前回述べたように、京都大学の研究者には2つのレベルがある。文字通り最先端で分野を切り開いている研究者と、最先端の成果を追いかけつつオリジナルな研究成果を出しているがその成果の内容は、先達たちが切り開いた分野をより詳細に精密に理解するためだったり先達たちの結果を拡張したり補強したりするようなものであるような研究者である。私はこのレベルに応じて、教養教育の担当義務について緩やかなすみわけがあってもよいし、むしろそれは推奨されるべきだと考えている。


文字通り最先端で分野を切り開いている研究者には、その分野の開拓とその分野を志す専門課程の学生を指導してもらうことに重点をおき、後者のレベルの研究者は教養科目とそれに接続する専門基礎科目などを中心に担当するというすみわけである。学士課程の学生に最先端の研究の成果を周知したいということはあったとしても、そのことと半期ないし通年の義務としての教養教育を担当することとは負担の度合いが違いすぎる。分野を切り開いている最先端の研究者には、そのための十分な時間と彼らが薫陶を授けることが有益な専門課程の学生を中心に見てもらうほうが学問分野そのものにとってより有益だ。


私が「緩やかな」と書いているのは、2つの意味がある。ひとつは、最先端で文字通り分野を切り開いている研究者の話を学士課程の学生に聴いてもらう機会は確保されていてしかるべきだということである。しかしそれは半期や通年の教養教育というよりは、オプショナルなオムニバス形式の講義の形や短期集中の講義でやればよいし、「国際高等教育院」構想とは独立に考えればよい。もうひとつの意味は、「国際高等教育院」に所属している教員は専門教育や大学院生の指導を禁止するというような固定的な運用は避けたほうがよいということだ。何年かに一度、いくつかの専門科目を担当したり、大学院生と教員の両者が配属を希望すればそうした大学院の指導もできる柔軟な運用をすればよい。もちろん文字通りの意味で分野を切り開いている研究者であっても、半期や通年の教養科目を担当したいという希望があるのなら受け入れてもよいだろう。「国際高等教育院」に所属する教員が大筋で教養科目の企画・運営に参画することを中心としつつ、個々の教員については、学部専門教育や大学院教育に関して柔軟な対応をとればよいと考える。

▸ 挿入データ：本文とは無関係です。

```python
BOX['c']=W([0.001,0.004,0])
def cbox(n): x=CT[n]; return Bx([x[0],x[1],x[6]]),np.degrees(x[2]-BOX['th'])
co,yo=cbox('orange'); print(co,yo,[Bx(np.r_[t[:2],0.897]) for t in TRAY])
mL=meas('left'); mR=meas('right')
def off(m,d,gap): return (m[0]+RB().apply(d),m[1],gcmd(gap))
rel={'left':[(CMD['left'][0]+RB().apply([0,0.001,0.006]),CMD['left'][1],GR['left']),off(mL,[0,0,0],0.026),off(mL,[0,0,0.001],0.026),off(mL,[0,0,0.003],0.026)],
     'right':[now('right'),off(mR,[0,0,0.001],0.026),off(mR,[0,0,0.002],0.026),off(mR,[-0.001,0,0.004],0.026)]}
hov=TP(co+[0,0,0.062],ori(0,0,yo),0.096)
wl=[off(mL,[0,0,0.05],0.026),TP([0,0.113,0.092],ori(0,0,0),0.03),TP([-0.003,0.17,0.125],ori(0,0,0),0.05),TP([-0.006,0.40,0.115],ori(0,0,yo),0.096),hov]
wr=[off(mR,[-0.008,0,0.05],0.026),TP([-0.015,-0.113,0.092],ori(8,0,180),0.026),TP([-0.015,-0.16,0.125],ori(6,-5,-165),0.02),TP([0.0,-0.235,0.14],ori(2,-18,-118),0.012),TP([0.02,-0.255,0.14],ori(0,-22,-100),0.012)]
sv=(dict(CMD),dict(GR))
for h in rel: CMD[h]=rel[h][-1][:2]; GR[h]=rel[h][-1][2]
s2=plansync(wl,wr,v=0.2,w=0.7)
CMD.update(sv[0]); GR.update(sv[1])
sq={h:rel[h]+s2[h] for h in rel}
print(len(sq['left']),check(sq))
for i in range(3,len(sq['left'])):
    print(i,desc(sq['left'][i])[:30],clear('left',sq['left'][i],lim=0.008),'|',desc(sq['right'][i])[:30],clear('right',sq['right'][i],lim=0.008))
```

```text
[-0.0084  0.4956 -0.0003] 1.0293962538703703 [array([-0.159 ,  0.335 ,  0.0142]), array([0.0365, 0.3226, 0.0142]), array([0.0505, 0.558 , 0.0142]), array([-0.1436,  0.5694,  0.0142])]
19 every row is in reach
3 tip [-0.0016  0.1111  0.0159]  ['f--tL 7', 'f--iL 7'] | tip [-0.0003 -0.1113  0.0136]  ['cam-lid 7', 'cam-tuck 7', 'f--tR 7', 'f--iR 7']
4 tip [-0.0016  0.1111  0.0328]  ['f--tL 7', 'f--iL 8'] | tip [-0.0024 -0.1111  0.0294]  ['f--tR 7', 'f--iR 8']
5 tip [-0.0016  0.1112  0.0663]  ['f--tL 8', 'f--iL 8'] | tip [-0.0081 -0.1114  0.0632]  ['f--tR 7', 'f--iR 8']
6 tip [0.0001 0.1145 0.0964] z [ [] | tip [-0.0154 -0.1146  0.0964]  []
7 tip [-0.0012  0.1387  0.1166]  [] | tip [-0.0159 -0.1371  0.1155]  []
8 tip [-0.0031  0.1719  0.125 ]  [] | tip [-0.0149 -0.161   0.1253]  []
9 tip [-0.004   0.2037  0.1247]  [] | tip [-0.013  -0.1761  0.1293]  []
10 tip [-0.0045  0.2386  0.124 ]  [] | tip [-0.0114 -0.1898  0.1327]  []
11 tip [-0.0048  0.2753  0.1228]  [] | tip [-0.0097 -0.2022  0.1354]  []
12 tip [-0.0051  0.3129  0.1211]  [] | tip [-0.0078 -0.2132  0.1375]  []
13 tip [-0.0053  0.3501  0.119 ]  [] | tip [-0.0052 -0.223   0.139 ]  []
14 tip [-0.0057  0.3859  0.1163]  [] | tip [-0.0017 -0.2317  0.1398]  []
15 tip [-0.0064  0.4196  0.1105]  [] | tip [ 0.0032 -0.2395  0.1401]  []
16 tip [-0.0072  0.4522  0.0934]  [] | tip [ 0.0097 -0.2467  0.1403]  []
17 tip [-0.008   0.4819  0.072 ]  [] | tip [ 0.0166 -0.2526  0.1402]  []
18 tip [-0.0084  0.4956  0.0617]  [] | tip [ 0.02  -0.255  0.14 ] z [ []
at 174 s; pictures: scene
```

こうしたことを前提にもう少し細かく記述を見てみたい。

  • 「研究をせずにたくさんの授業を担当させればよい」

たくさんといってもどれだけの講義を担当することが想定されているのか、推進・反対のどちらの側の議論からも見えてこない。既に書いたように、週5コマの講義というのはむしろ妥当なレベルであり、それによって研究活動が遂行できないとするのには無理があると考える。それよりも多くなるとすると、そもそも内容充実の観点から言って問題が出てくるが、それは「国際高等教育院」構想には依存しない問題である。誰であれ、週5コマを超えるような講義の質・双方向性を維持するのは難しい。

  • 「全学共通科目は有期雇用の教員に担当させればよい」

これも具体的にどういうことが想定されているのか見えてこない。現状、若手研究者が就職するポストの中に任期付きのものが増加している。任期付きの教員だと全学共通科目は担当するべきではないのだろうか。しかし任期が付いていても、最先端の研究を追いかけている研究者はたくさんいるし、その意味で、反対側が主張しているような、教育と研究が一体になった教養教育が阻害されるとも思えない。私が上で述べたように、研究者でありつつ科目の内容はより基礎的な内容のものを講義するというシステムであっても、実際に研究を遂行している有期雇用教員ならば十分に担当できるだろう。確かにこうした有期雇用の仕組みは、若手研究者の就職問題とあいまって、重要な問題のひとつにはなっているが、それと「国際高等教育院」構想とは議論の筋が別である。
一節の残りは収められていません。